Chapter 20 #2
Efficient minutes. Clean rotations. Closeouts sharp enough that Coach actually nods at me like I’m not a liability.
I’m not in the starting five consistently, but I’m starting enough games that my name pops up in recaps.
I’m closing quarters. I’m getting called in when things are tight, when they need someone who won’t panic.
It’s not lost on me that I’ve become the guy who doesn’t panic.
If they only knew.
Kirk and I don’t speak. We don’t even pretend to.
We share the floor because we have to, because Coach expects professionals.

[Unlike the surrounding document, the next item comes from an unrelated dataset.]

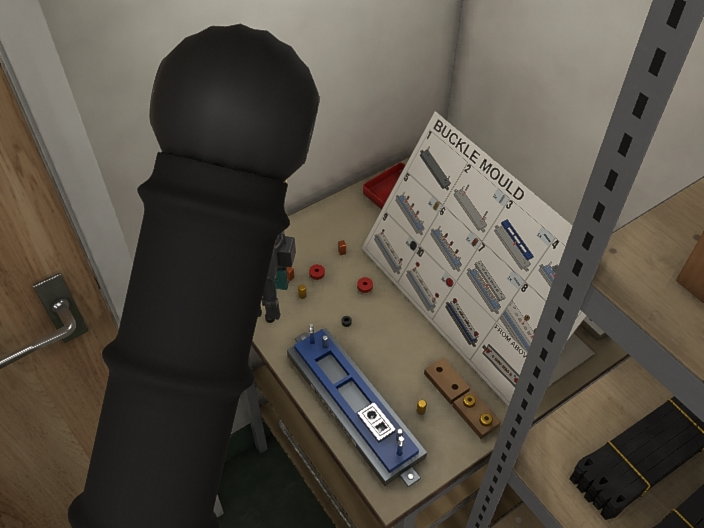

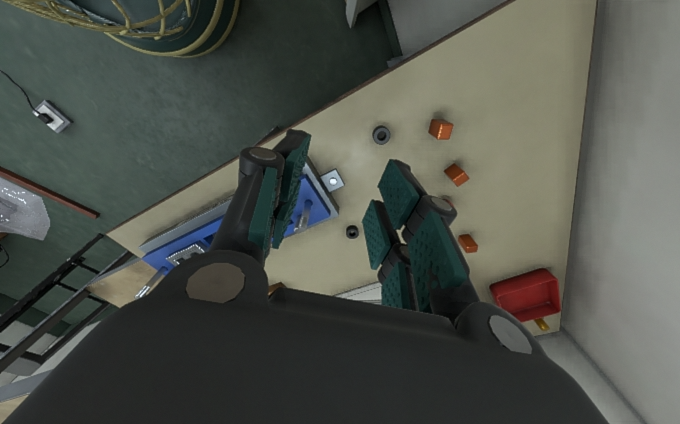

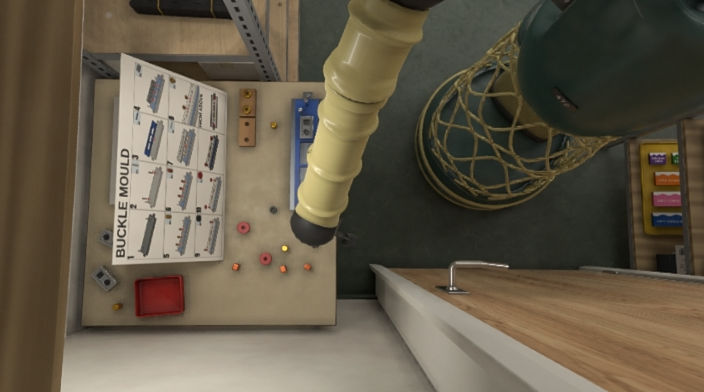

Kirk can chirp at refs and bark at other guys, can stomp around like he owns the gym, but I don’t give him anything anymore.
Not a reaction, not a glance, not the satisfaction of my attention. He’s a shadow I move around.
It’s easy, honestly.
Basketball is simple. You see the play. You execute. You recover. You do your job. It’s the silence after that’s the problem.
The quiet is where everything I’ve been holding down starts clawing back up.
I wake at 3:00 a.m. more nights than not, eyes snapping open like someone shook me awake.
My jaw aches from clenching. My shoulders are tight.
My phone is always within reach, face down or face up depending on what kind of courage I think I have.
I lie there and replay conversations that never finished. Porch boards. A front door closing. Rafe’s voice: “We’ll take a breath.”
I tell myself the same thing every time: If I’m perfect on the court, I can earn the right to be messy later.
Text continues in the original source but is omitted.